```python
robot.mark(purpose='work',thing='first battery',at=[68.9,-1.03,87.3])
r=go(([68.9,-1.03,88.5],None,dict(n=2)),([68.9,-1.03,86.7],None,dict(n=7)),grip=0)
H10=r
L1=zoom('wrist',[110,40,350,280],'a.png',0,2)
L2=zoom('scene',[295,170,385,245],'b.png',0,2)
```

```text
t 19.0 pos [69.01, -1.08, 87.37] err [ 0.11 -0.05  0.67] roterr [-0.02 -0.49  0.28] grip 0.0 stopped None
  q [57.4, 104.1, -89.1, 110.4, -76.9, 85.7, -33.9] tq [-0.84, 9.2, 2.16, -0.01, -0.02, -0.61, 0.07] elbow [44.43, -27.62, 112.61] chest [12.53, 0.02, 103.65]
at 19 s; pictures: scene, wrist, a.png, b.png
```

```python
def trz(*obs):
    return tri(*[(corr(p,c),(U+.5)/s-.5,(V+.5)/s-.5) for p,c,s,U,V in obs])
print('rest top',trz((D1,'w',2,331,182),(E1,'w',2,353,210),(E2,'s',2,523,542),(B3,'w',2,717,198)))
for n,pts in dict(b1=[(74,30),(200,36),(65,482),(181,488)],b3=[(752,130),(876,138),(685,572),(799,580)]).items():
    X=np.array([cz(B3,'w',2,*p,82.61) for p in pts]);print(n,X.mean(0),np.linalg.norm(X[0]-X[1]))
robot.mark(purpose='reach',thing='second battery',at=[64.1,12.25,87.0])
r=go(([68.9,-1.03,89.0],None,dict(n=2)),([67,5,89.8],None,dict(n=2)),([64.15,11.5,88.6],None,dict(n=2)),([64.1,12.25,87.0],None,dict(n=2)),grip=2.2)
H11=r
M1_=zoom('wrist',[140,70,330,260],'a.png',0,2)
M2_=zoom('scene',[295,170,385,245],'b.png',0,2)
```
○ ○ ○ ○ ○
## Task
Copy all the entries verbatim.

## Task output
```python
robot.mark(purpose='work',thing='first battery',at=[68.9,-1.03,87.3])
r=go(([68.9,-1.03,88.5],None,dict(n=2)),([68.9,-1.03,86.7],None,dict(n=7)),grip=0)
H10=r
L1=zoom('wrist',[110,40,350,280],'a.png',0,2)
L2=zoom('scene',[295,170,385,245],'b.png',0,2)
```

```text
t 19.0 pos [69.01, -1.08, 87.37] err [ 0.11 -0.05  0.67] roterr [-0.02 -0.49  0.28] grip 0.0 stopped None
  q [57.4, 104.1, -89.1, 110.4, -76.9, 85.7, -33.9] tq [-0.84, 9.2, 2.16, -0.01, -0.02, -0.61, 0.07] elbow [44.43, -27.62, 112.61] chest [12.53, 0.02, 103.65]
at 19 s; pictures: scene, wrist, a.png, b.png
```

```python
def trz(*obs):
    return tri(*[(corr(p,c),(U+.5)/s-.5,(V+.5)/s-.5) for p,c,s,U,V in obs])
print('rest top',trz((D1,'w',2,331,182),(E1,'w',2,353,210),(E2,'s',2,523,542),(B3,'w',2,717,198)))
for n,pts in dict(b1=[(74,30),(200,36),(65,482),(181,488)],b3=[(752,130),(876,138),(685,572),(799,580)]).items():
    X=np.array([cz(B3,'w',2,*p,82.61) for p in pts]);print(n,X.mean(0),np.linalg.norm(X[0]-X[1]))
robot.mark(purpose='reach',thing='second battery',at=[64.1,12.25,87.0])
r=go(([68.9,-1.03,89.0],None,dict(n=2)),([67,5,89.8],None,dict(n=2)),([64.15,11.5,88.6],None,dict(n=2)),([64.1,12.25,87.0],None,dict(n=2)),grip=2.2)
H11=r
M1_=zoom('wrist',[140,70,330,260],'a.png',0,2)
M2_=zoom('scene',[295,170,385,245],'b.png',0,2)
```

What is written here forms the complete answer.